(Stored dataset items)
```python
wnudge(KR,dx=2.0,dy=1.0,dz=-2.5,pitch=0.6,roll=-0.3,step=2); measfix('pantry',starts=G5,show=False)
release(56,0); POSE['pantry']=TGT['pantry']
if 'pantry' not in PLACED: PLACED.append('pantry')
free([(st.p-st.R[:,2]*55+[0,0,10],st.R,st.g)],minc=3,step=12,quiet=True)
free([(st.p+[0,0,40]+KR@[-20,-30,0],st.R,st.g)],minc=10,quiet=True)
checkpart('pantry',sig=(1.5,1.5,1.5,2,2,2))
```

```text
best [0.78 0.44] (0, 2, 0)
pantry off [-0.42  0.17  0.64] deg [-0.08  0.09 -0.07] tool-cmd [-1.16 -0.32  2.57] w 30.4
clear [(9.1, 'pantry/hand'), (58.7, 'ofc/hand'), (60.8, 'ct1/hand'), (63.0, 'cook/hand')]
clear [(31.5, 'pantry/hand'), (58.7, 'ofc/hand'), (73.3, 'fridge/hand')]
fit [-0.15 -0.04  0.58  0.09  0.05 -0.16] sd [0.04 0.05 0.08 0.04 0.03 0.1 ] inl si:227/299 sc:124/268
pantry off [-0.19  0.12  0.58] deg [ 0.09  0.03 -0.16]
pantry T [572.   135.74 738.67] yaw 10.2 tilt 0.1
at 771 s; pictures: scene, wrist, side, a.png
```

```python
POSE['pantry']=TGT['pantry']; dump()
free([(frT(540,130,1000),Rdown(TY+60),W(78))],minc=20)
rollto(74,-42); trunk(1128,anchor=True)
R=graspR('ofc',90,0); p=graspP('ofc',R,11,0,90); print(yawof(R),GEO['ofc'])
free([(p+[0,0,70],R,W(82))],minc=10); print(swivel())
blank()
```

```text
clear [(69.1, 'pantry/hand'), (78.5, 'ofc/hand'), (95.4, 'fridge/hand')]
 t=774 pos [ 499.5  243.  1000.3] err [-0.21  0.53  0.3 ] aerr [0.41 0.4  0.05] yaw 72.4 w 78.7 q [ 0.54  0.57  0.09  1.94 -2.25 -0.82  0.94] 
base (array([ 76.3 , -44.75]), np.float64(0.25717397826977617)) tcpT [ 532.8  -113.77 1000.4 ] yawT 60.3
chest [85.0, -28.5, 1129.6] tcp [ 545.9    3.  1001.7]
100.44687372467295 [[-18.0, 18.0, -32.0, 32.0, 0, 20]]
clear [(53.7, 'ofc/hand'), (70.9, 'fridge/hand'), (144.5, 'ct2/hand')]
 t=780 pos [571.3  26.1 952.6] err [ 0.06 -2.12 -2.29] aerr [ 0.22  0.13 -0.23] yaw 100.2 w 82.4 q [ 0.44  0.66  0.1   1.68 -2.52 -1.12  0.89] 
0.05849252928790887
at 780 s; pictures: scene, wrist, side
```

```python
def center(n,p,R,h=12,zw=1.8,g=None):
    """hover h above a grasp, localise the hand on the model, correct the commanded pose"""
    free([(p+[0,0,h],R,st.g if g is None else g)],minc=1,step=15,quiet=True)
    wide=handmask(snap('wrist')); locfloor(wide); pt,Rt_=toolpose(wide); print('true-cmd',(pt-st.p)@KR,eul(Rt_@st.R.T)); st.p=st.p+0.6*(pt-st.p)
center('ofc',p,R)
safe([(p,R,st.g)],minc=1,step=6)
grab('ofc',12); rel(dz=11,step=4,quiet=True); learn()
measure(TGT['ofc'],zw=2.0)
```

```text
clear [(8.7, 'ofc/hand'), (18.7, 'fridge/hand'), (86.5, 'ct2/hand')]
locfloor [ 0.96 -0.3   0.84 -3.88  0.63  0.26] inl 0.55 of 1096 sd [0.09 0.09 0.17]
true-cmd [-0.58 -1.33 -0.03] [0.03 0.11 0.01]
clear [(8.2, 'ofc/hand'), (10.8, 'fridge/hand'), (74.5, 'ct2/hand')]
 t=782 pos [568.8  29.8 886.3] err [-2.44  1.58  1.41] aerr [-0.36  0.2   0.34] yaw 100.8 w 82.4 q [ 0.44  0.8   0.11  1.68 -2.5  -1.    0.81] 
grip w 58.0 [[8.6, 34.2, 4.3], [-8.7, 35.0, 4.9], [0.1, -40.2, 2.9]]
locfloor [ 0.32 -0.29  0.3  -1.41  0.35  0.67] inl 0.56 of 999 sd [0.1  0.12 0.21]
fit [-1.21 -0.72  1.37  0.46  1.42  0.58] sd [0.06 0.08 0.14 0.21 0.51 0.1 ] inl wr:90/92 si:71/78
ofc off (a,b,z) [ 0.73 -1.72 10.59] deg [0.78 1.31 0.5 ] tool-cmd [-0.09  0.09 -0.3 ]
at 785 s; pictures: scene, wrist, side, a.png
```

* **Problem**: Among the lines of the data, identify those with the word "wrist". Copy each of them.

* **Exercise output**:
at 771 s; pictures: scene, wrist, side, a.png
at 780 s; pictures: scene, wrist, side
    wide=handmask(snap('wrist')); locfloor(wide); pt,Rt_=toolpose(wide); print('true-cmd',(pt-st.p)@KR,eul(Rt_@st.R.T)); st.p=st.p+0.6*(pt-st.p)
at 785 s; pictures: scene, wrist, side, a.png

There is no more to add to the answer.